One and two of 8 Granulicatella spp. strains, respectively, showed reduced susceptibility and resistance to penicillin. This rate of resistance is similar to the prevalence of penicillin resistance recently described [26, 28]. This suggests that antimicrobial susceptibility testing should be systematically done in order to select appropriate antimicrobial therapy. In severely ill patients or those with a suboptimal response to initial therapy with beta-lactam antibiotics, treatment with vancomycin should be considered. We did not observed therapeutic failures; the fatal outcome in two cases was not attributed to the infection.

All Abiotrophia and Granulicatella strains were susceptible to vancomycin. However, depending on the culture medium used for E-test method, we observed discrepant results. Overestimation of vancomycin E-test values have previously been reported for Strepococci spp., when compared to values obtained with broth or agar dilution methods [3840]. Vancomycin E-test values should thus be interpreted with caution.

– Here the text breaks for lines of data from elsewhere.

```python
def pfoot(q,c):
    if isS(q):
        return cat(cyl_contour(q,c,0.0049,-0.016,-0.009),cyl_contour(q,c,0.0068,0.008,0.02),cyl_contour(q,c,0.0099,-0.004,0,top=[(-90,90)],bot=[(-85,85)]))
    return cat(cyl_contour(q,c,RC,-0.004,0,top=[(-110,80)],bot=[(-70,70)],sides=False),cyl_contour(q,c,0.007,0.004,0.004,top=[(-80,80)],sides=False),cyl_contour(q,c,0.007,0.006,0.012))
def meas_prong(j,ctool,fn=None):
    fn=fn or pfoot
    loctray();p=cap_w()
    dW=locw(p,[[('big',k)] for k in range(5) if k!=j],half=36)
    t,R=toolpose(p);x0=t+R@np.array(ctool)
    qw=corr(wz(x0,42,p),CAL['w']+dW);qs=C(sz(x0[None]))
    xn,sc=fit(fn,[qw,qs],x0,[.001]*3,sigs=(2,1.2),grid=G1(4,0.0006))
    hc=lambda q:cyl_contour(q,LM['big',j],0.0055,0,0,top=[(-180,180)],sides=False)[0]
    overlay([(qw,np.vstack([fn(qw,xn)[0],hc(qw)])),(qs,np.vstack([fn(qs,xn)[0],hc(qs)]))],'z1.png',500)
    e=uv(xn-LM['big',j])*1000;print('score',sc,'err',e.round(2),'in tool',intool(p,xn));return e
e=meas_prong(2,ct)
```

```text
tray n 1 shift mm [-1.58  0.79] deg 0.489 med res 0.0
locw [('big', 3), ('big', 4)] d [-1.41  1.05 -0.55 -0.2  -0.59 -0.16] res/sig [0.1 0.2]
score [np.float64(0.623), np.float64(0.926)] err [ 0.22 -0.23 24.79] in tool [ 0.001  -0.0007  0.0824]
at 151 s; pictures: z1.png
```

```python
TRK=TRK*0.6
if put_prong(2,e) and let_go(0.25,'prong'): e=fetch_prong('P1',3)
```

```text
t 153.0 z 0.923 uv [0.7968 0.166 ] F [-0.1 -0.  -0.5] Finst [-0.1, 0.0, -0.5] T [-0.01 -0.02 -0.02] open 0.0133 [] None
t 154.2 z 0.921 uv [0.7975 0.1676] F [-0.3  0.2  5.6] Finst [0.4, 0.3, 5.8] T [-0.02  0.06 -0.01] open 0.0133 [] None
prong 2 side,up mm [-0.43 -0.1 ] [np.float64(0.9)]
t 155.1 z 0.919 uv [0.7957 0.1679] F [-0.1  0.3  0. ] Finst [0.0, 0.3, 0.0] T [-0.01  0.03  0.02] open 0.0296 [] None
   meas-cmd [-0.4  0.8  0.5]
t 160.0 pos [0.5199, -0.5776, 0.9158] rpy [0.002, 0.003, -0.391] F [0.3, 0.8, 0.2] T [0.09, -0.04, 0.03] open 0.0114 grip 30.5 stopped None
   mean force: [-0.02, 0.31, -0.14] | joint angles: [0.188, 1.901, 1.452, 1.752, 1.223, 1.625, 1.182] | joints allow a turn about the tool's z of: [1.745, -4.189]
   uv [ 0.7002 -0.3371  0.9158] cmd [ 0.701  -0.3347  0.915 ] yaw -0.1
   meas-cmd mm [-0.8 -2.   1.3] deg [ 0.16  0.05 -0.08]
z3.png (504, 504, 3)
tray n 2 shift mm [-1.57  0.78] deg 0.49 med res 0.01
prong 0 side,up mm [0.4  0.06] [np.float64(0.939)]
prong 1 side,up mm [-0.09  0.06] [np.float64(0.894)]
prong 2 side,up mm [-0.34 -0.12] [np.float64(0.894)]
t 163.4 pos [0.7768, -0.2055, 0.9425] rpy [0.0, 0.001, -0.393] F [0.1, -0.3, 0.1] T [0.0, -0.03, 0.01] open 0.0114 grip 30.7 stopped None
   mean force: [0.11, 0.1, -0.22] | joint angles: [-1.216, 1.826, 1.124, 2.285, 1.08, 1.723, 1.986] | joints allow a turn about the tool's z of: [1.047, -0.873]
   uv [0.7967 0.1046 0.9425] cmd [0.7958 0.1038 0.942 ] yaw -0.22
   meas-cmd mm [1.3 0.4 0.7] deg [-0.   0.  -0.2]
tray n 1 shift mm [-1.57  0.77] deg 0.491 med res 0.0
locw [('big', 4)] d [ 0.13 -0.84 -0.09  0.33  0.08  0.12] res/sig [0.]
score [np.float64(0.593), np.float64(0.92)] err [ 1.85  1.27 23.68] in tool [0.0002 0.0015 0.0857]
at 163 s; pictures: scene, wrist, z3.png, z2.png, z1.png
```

As observed in this series, Granulicatella spp. bacteraemia may occur in the setting of chemotherapy-associated mucositis and neutropenia. Oro-intestinal colonisation by Granulicatella spp. and subsequent mucositis may represent predisposing factors for bacteraemia in neutropenic patients, as it is well documented for viridans streptococci [41, 42]. The absence of cases of bacteraemia due to A. defectiva in neutropenic patients could reflect a lower frequency of oral colonisation by this species in comparison to Granulicatella spp. In one study, the rates of oral colonisation in healthy students were 11.8% and 87.1% for A. defectiva and G. adiacens, respectively [9].


We report six cases of bacteraemia due to Granulicatella spp. in febrile neutropenic patients. Chemotherapy-induced neutropenia and oral mucositis may represent predisposing factors. Granulicatella spp. should be considered as a possible agent of bacteraemia in neutropenic cancer patients.